Feigwarzen und ihre Folgen

Feigwarzen sind die sichtbaren Folgen einer Infektion mit den Humanen Papilloma-Viren (HPV). Sie gehören zu den häufigsten sexuell übertragenen Infektionen, von denen mehr als 100 Subtypen bekannt sind. Um bei Feigwarzen ernste Folgen, wie beispielsweise eine Krebserkrankung zu vermeiden, ist es wichtig, so früh wie möglich den Arzt aufzusuchen, um den HPV-Typ bestimmen und behandeln zu lassen.

Können Feigwarzen gefährlich werden?

Es ist eher unwahrscheinlich, dass eine Infektion mit Feigwarzen gefährliche Folgen mit sich bringt.

Allerdings sollten gerade betroffene Frauen immer den HPV-Typ, der für ihre Infektion verantwortlich ist, ärztlich bestimmen lassen, da manche HPV-Viren das Risiko erhöhen können, an Gebärmutterhalskrebs zu erkranken.

Können Feigwarzen Krebs verursachen?

Ja, es gibt einen nachweisbaren Zusammenhang von Feigwarzen und Krebs.

Bei Feigwarzen handelt es sich zwar grundsätzlich um gutartige Hautveränderungen, die keine größere Gefahr für die Betroffenen darstellen. Bestimmte Typen der Viren, die Feigwarzen verursachen, werden jedoch sowohl bei Frauen als auch bei Männern mit der Entstehung von Präkarzinomen, also Vorstadien bösartiger Tumore, sowie Karzinomen im Genitalbereich in Verbindung gebracht.

So können die HPV-Typen 16 und 18 für etwa 70 Prozent aller Fälle von Gebärmutterhalskrebs – die weltweit zweithäufigste Krebserkrankung bei Frauen – verantwortlich gemacht werden. Und auch bei Männern mit Penis- oder Anuskrebs kann in etwa 20 bis 50 Prozent der Fälle eine Infektion mit bestimmten HPV-Typen nachgewiesen werden.

Wirken sich Feigwarzen auf die Fruchtbarkeit aus?

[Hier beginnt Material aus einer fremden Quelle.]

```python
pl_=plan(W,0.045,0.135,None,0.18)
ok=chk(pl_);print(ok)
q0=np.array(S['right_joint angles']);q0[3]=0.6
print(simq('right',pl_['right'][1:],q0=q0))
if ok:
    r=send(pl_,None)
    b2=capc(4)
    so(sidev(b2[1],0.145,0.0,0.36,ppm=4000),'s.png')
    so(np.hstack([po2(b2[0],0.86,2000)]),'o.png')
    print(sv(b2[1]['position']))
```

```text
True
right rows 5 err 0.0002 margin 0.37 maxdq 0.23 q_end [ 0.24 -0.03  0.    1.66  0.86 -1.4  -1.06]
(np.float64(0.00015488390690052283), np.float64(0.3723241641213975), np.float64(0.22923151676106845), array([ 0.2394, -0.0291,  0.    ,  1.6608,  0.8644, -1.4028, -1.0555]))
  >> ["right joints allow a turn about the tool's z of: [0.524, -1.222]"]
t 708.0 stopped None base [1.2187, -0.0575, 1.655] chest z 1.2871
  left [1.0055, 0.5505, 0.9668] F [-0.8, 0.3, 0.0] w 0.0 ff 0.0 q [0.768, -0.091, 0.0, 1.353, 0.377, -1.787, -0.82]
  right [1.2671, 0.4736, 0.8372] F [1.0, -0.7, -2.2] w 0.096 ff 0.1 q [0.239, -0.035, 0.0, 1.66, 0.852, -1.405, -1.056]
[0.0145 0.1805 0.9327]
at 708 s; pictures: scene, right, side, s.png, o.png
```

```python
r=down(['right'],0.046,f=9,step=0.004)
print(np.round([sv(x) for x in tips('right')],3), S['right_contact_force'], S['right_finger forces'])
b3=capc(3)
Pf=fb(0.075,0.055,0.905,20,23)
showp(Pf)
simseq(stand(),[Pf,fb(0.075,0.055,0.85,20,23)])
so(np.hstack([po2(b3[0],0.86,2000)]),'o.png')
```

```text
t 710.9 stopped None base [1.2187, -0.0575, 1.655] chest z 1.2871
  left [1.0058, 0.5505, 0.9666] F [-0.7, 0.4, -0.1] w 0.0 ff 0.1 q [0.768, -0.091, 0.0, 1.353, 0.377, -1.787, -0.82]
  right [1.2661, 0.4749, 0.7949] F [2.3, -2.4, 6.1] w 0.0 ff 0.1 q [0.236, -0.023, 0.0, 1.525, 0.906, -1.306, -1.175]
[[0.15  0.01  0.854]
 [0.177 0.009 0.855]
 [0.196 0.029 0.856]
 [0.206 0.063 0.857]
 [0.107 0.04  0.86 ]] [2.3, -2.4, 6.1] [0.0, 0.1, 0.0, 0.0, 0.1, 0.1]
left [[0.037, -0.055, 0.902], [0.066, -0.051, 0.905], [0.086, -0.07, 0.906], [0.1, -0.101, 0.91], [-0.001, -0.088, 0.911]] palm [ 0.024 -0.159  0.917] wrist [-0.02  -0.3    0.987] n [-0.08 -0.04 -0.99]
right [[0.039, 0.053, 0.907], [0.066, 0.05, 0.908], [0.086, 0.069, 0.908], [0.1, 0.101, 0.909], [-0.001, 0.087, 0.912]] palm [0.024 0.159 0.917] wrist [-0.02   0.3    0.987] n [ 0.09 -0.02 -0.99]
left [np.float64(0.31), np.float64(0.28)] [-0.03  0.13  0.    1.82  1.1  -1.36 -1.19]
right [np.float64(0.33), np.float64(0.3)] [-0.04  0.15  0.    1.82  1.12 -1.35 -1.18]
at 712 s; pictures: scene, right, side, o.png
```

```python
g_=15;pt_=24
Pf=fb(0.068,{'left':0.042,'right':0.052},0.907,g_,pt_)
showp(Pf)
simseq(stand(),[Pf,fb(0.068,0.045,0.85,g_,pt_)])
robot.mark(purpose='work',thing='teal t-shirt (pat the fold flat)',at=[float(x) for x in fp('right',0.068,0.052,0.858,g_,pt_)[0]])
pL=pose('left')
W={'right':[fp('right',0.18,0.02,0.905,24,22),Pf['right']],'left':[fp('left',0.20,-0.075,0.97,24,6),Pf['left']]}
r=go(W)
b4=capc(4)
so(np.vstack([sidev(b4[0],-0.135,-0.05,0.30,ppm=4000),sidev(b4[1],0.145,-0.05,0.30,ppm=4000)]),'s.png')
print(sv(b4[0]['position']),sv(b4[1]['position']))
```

Nein, Feigwarzen haben keine Folgen für die Fruchtbarkeit. Es gibt keinen nachweisbaren Zusammenhang von Feigwarzen und Unfruchtbarkeit.

Bedeuten Feigwarzen ein erhöhtes HIV Risiko?

Nein, Feigwarzen erhöhen das HIV Risiko nicht. Jedoch führt die Behandlung von Feigwarzen oft zu einer Wunde bzw. ausgeprägten Entzündung des betroffenen Gewebes. Während der Heilungsphase sollte daher auf sexuelle Praktiken verzichtet werden. Aufgrund der Wunden bzw. der Entzündungsreaktion werden die betroffenen Stellen durchlässig für eine HIV Infektion

Gibt es zur Vorbeugung eine Impfung gegen Feigwarzen?

Ja, es gibt eine Impfung gegen Feigwarzen. Um einen ausreichenden Impfschutz aufzubauen, muss dreimal in den Muskel, meist am Oberarm, geimpft werden. Die drei Impfungen erfolgen innerhalb eines halben Jahres.

Die Feigwarzen-Impfung kann nur vorbeugend erfolgen. Liegt eine Infektion bereits vor, ist die Impfung wirkungslos.

Wie hoch ist die Rückfallquote bei Feigwarzen?

Bei einer Infektion mit Feigwarzen ist die Rückfallquote im Allgemeinen hoch. Das liegt daran, dass alle Behandlungsmethoden zwar gegen das Symptom, also die Warzen, wirken, aber dem Virus letztendlich nichts anhaben können.

Ob das Virus also wieder Symptome zeigt, liegt an der Behandlung der Feigwarzen, wobei chirurgische Verfahren die höchste Rückfallquote zeigen. Ausserdem hängt die Warscheinlichkeit eines Rückfalls auch vom Immunsystem des Patienten ab. Wird es durch eine immunschwächende Krankheit, Stress oder Rauchen geschwächt, kann dies einen Rückfall bei Feigwarzen verursachen.

Bleiben bei Feigwarzen Narben zurück?

Nein, nicht unbedingt. Ob bei Feigwarzen Folgen in Form von Narben zurückbleiben, liegt in erster Linie an der Behandlungsmethode.

Werden Feigwarzen durch ein chirurgisches Verfahren, also mit Laser, Elektrokoagulation oder mithilfe eines Skalpells entfernt, bleiben oft Narben zurück.

Sollen bei der Behandlung von Feigwarzen Folgen, die optisch sichtbar sind, vermieden werden, kann der Arzt oft ein passendes Behandlungsverfahren empfehlen.